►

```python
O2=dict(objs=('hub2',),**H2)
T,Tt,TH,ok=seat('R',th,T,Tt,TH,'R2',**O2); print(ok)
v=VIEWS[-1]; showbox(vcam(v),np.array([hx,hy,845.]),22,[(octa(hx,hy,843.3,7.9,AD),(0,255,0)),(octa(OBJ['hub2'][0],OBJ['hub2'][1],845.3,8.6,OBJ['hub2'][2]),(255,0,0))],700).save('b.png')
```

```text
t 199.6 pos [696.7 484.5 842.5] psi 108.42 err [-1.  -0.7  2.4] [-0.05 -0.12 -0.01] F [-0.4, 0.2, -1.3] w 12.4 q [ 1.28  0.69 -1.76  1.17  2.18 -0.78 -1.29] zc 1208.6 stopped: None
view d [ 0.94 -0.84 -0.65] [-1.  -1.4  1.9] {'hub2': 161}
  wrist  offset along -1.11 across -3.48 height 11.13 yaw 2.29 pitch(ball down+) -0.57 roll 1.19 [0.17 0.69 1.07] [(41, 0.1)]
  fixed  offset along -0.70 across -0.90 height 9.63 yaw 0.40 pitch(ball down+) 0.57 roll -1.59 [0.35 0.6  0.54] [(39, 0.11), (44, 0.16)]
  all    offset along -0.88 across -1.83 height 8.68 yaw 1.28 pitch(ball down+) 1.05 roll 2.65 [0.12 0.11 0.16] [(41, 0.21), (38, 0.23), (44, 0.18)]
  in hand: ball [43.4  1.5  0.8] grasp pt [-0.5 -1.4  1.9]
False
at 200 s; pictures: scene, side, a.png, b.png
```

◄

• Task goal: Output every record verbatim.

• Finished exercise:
```python
O2=dict(objs=('hub2',),**H2)
T,Tt,TH,ok=seat('R',th,T,Tt,TH,'R2',**O2); print(ok)
v=VIEWS[-1]; showbox(vcam(v),np.array([hx,hy,845.]),22,[(octa(hx,hy,843.3,7.9,AD),(0,255,0)),(octa(OBJ['hub2'][0],OBJ['hub2'][1],845.3,8.6,OBJ['hub2'][2]),(255,0,0))],700).save('b.png')
```

```text
t 199.6 pos [696.7 484.5 842.5] psi 108.42 err [-1.  -0.7  2.4] [-0.05 -0.12 -0.01] F [-0.4, 0.2, -1.3] w 12.4 q [ 1.28  0.69 -1.76  1.17  2.18 -0.78 -1.29] zc 1208.6 stopped: None
view d [ 0.94 -0.84 -0.65] [-1.  -1.4  1.9] {'hub2': 161}
  wrist  offset along -1.11 across -3.48 height 11.13 yaw 2.29 pitch(ball down+) -0.57 roll 1.19 [0.17 0.69 1.07] [(41, 0.1)]
  fixed  offset along -0.70 across -0.90 height 9.63 yaw 0.40 pitch(ball down+) 0.57 roll -1.59 [0.35 0.6  0.54] [(39, 0.11), (44, 0.16)]
  all    offset along -0.88 across -1.83 height 8.68 yaw 1.28 pitch(ball down+) 1.05 roll 2.65 [0.12 0.11 0.16] [(41, 0.21), (38, 0.23), (44, 0.18)]
  in hand: ball [43.4  1.5  0.8] grasp pt [-0.5 -1.4  1.9]
False
at 200 s; pictures: scene, side, a.png, b.png
```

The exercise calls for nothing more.